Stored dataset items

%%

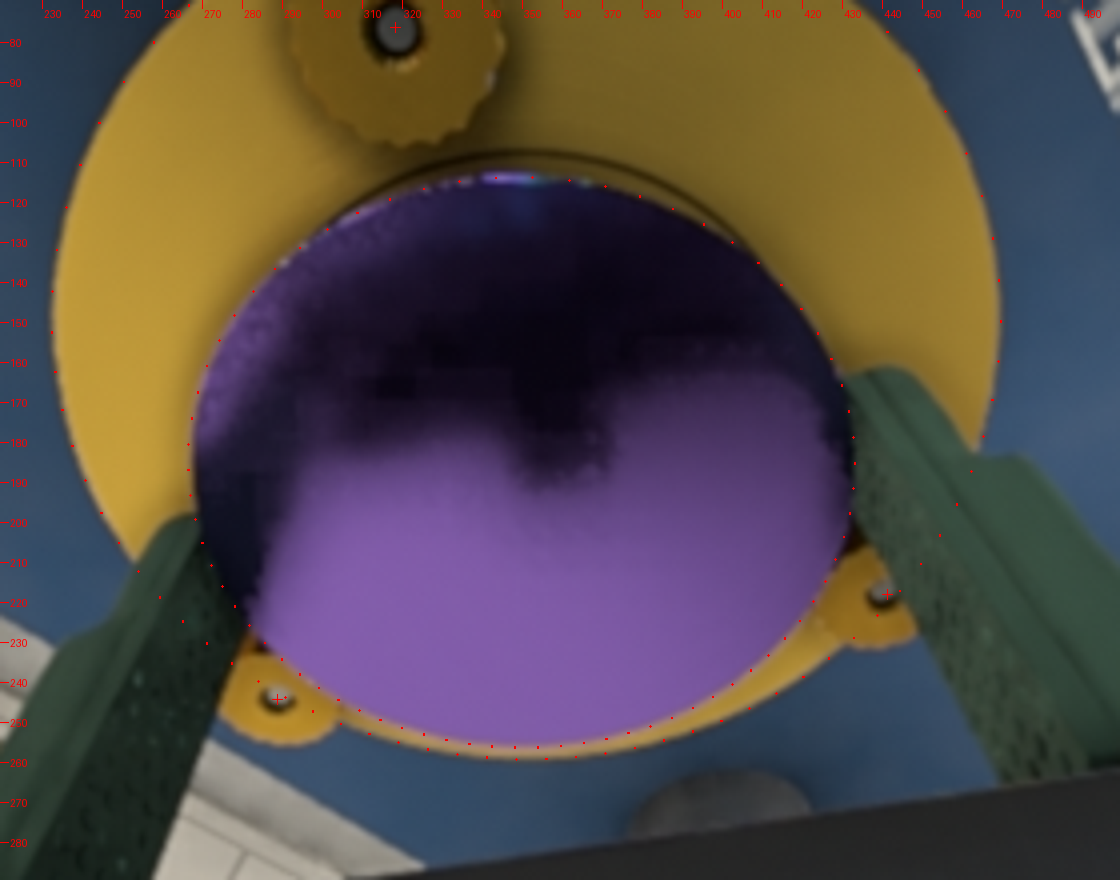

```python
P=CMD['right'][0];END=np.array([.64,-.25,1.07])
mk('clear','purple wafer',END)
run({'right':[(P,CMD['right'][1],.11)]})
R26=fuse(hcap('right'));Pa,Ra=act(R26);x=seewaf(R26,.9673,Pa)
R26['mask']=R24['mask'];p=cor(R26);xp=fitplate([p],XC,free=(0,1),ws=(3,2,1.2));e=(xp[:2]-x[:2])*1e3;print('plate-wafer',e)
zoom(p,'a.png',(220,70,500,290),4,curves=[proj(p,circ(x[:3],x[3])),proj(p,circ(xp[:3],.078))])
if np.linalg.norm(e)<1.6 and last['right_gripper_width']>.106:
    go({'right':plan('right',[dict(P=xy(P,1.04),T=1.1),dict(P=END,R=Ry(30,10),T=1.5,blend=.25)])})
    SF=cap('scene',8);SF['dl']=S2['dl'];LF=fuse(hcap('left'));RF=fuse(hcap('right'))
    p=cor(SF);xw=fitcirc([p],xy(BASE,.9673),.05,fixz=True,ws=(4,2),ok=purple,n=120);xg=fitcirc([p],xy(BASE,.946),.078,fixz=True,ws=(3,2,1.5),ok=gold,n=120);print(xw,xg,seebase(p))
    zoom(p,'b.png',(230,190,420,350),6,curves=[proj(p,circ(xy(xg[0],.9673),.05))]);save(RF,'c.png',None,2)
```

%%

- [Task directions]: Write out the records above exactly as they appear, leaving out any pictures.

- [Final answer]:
```python
P=CMD['right'][0];END=np.array([.64,-.25,1.07])
mk('clear','purple wafer',END)
run({'right':[(P,CMD['right'][1],.11)]})
R26=fuse(hcap('right'));Pa,Ra=act(R26);x=seewaf(R26,.9673,Pa)
R26['mask']=R24['mask'];p=cor(R26);xp=fitplate([p],XC,free=(0,1),ws=(3,2,1.2));e=(xp[:2]-x[:2])*1e3;print('plate-wafer',e)
zoom(p,'a.png',(220,70,500,290),4,curves=[proj(p,circ(x[:3],x[3])),proj(p,circ(xp[:3],.078))])
if np.linalg.norm(e)<1.6 and last['right_gripper_width']>.106:
    go({'right':plan('right',[dict(P=xy(P,1.04),T=1.1),dict(P=END,R=Ry(30,10),T=1.5,blend=.25)])})
    SF=cap('scene',8);SF['dl']=S2['dl'];LF=fuse(hcap('left'));RF=fuse(hcap('right'))
    p=cor(SF);xw=fitcirc([p],xy(BASE,.9673),.05,fixz=True,ws=(4,2),ok=purple,n=120);xg=fitcirc([p],xy(BASE,.946),.078,fixz=True,ws=(3,2,1.5),ok=gold,n=120);print(xw,xg,seebase(p))
    zoom(p,'b.png',(230,190,420,350),6,curves=[proj(p,circ(xy(xg[0],.9673),.05))]);save(RF,'c.png',None,2)
```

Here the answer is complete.